During his residency at Chateau de Blubberella, Hitler and Blubberella bond over board games (RISK), cooking, and intimate conversations about Hitler’s true passions and we are given amazingly epic lines like: 

“You’re just going to get lonelier the more people you kill.”

Cliched, but true.

But the whole Hitler-romance turns out to be a dream.  I was incredibly disappointed by this.

Why is there a resistance fighter dressed as a fish? (Still kinda hot, though.)

44 minutes in, and I still didn’t have a good plot summary.  That’s kinda fucked.  However, at 50 minutes in, we learn that Hitler is possibly taking over the world with an undead army.  Possibly.  Maybe.  Maybe not.  Look, I’m still waiting for a coherent plot and the movie is over.

Plot-issues aside (far, far aside), this movie is packed so full of cultural references that, in ten years, no one is going to get a single joke that isn’t about her size.  We’ve got Blade, Blade II, The Matrix, The Dark Knight, Precious, Dancing with the Stars, Nosferatu, and probably about a dozen that I didn’t catch because I live under a rock.  Doing this amount of time-stamping on a film is bone-headed.

The tone of her hands doesn’t actually need to match her face.  (Still kinda hot, though.)

However, there were some great lines that actually had me laughing out loud (“LOL” for those of you that no longer use your words), like:

“Honey, there’s no black people in this movie so the whore’s probably going to die first.”

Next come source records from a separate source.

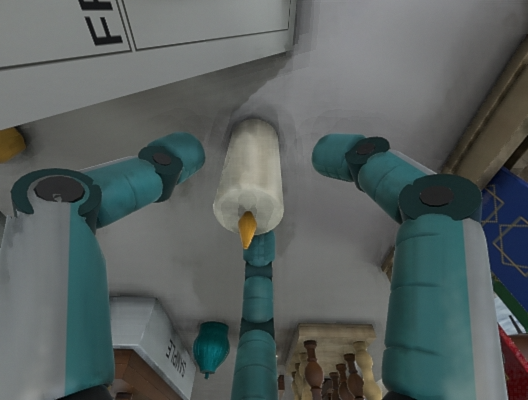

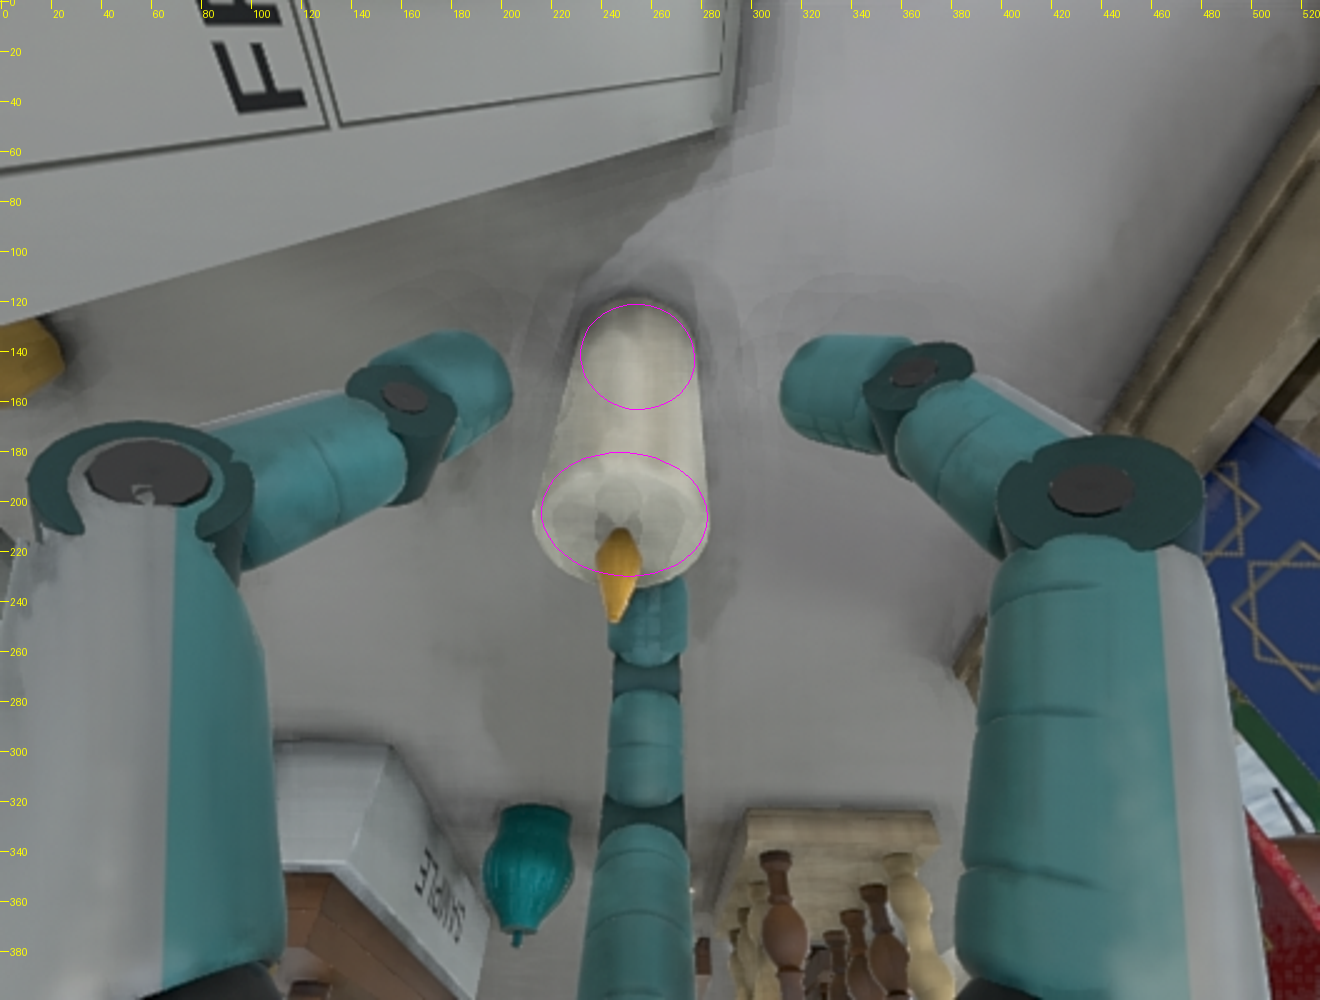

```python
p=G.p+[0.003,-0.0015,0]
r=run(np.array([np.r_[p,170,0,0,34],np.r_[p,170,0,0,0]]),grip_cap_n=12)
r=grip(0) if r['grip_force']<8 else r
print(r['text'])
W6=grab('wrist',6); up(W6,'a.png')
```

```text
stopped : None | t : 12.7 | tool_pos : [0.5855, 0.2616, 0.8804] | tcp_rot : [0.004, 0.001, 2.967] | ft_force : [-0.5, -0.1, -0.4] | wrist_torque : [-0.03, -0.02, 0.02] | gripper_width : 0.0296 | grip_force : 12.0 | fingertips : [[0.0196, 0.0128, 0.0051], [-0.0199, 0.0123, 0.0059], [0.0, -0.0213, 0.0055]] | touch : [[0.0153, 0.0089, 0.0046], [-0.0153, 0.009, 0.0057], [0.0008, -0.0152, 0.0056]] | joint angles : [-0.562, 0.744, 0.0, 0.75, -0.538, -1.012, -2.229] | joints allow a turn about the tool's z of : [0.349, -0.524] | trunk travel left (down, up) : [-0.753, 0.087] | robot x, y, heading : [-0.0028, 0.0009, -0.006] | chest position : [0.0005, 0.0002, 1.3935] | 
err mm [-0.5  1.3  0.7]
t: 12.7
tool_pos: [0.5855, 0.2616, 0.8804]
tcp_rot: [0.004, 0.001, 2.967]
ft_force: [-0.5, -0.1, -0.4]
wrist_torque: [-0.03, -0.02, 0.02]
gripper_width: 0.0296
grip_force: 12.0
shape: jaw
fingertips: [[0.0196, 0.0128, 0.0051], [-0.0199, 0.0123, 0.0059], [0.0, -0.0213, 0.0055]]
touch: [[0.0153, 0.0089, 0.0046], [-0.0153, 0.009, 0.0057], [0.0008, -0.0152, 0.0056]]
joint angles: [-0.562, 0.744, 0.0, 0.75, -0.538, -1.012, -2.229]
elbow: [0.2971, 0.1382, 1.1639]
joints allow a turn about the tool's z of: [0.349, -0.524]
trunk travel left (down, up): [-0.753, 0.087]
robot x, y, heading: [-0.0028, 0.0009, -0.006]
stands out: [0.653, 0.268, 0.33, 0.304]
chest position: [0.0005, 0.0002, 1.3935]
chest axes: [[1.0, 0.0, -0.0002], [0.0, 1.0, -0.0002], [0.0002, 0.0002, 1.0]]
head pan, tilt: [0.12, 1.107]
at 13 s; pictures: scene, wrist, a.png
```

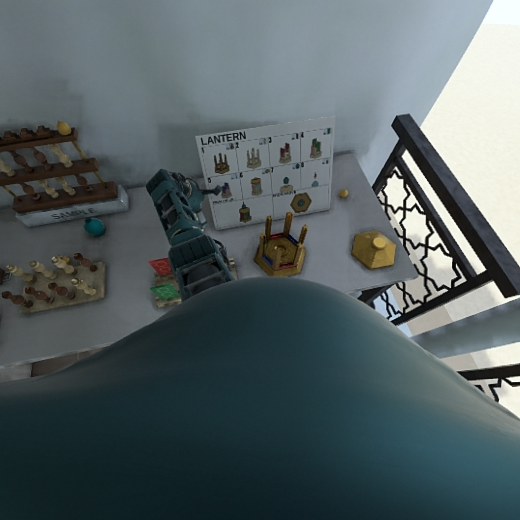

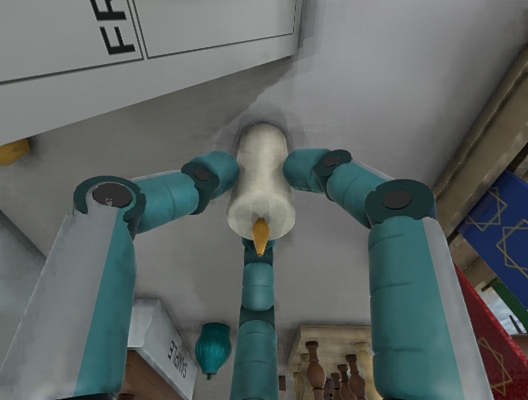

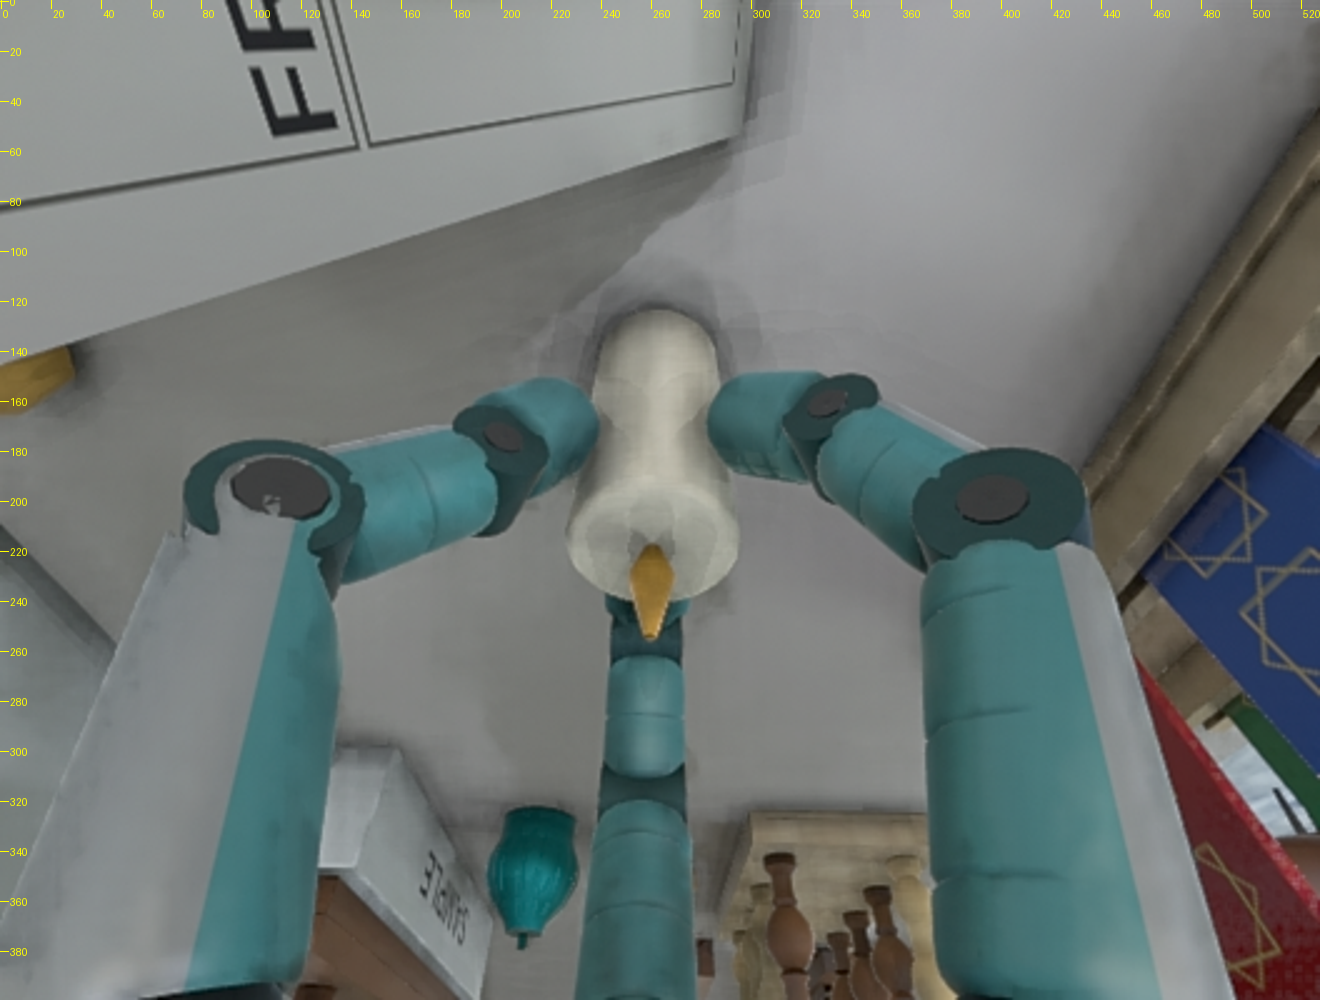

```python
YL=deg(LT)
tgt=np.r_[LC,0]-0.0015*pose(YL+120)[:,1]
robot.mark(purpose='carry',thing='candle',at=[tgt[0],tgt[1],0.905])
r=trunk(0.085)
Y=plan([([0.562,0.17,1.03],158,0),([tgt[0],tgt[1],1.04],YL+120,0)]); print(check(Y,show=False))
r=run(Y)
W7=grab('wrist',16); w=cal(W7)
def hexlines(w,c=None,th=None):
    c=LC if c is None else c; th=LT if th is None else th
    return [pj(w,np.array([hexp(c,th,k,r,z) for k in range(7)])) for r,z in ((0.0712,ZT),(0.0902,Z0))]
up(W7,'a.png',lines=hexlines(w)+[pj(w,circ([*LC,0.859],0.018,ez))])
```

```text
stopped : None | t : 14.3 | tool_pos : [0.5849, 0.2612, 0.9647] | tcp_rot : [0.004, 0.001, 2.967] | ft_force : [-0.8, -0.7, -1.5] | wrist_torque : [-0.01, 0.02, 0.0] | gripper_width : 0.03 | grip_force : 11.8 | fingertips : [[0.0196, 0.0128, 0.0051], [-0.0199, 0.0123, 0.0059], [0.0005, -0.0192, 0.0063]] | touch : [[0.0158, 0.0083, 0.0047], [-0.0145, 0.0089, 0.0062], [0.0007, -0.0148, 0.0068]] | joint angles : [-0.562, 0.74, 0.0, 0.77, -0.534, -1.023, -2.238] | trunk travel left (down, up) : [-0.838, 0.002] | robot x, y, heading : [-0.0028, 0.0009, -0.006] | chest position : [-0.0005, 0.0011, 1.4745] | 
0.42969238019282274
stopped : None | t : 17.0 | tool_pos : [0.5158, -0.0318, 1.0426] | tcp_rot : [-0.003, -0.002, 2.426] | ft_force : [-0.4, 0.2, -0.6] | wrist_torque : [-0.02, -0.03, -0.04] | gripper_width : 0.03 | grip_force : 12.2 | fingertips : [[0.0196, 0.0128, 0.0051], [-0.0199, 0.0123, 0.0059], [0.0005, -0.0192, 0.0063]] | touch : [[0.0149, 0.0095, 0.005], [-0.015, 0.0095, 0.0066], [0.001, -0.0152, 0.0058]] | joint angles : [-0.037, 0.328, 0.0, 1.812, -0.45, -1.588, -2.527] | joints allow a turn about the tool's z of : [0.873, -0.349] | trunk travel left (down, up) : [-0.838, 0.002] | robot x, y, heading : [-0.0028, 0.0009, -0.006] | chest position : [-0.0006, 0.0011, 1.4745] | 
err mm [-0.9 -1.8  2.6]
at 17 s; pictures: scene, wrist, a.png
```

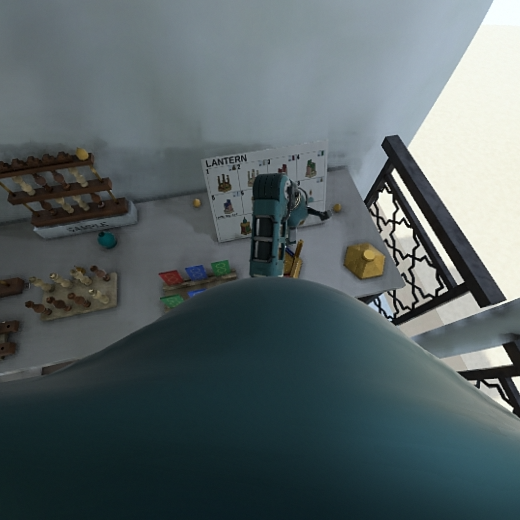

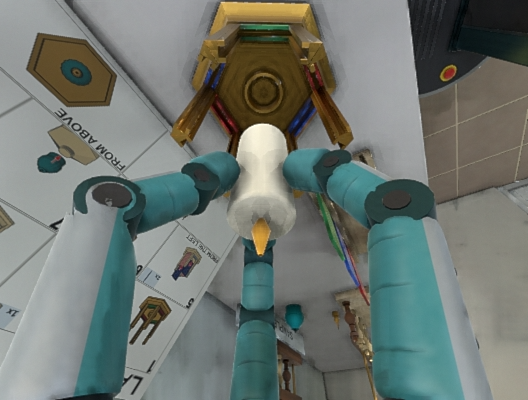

“I’ve never seen anybody move like you do– like a caged rhino that hasn’t been fed in weeks.”

Watching this movie was a bit weird for me.  For most of it, I was sitting there feeling really bad for the lead actress.  Who wants to be the star of a film that focuses on a part of their body (or all of their body?) that is considered by most to be, at minimum, unattractive?  Who wants to be the constant butt of jokes and be force-fed into a romance role?  This movie, to me, felt like a stab at fat people.  Well, repeated stabs.  Machine gun-speed stabs liberally spread over the course of an hour and some change.

You and me could have a bad romance.  (Still kinda… no.  No, it’s not.)

But then I saw that Hollister was one of the writers for the script.  That turns my concern on its head.  She willingly wrote a movie called Blubberella that makes joke after joke about how huge her vagina must be.  That compares her to various oversize jungle animals.  That’s quite unexpected.  I don’t really know what to think about it, but I really want to sit down with her now and find out her take.

Was the movie good?  No.  But it was entertaining– mostly.  Some parts ran a little dry, some parts you knew Boll was giving the finger to various movie people.  And Hollister is fucking amazing.  I fell in love with her during the first half of the movie, watching her act out a scene with her “mother” when she gave the best puppy dog eyes I have ever seen.  

So if you want a cute little romp where the plot-line follows in the path of those damned “Family Circus” kids and is full of fat jokes, sex jokes, and gay jokes (the character of flaming Vadge was killer), queue this up on Netflix on Demand.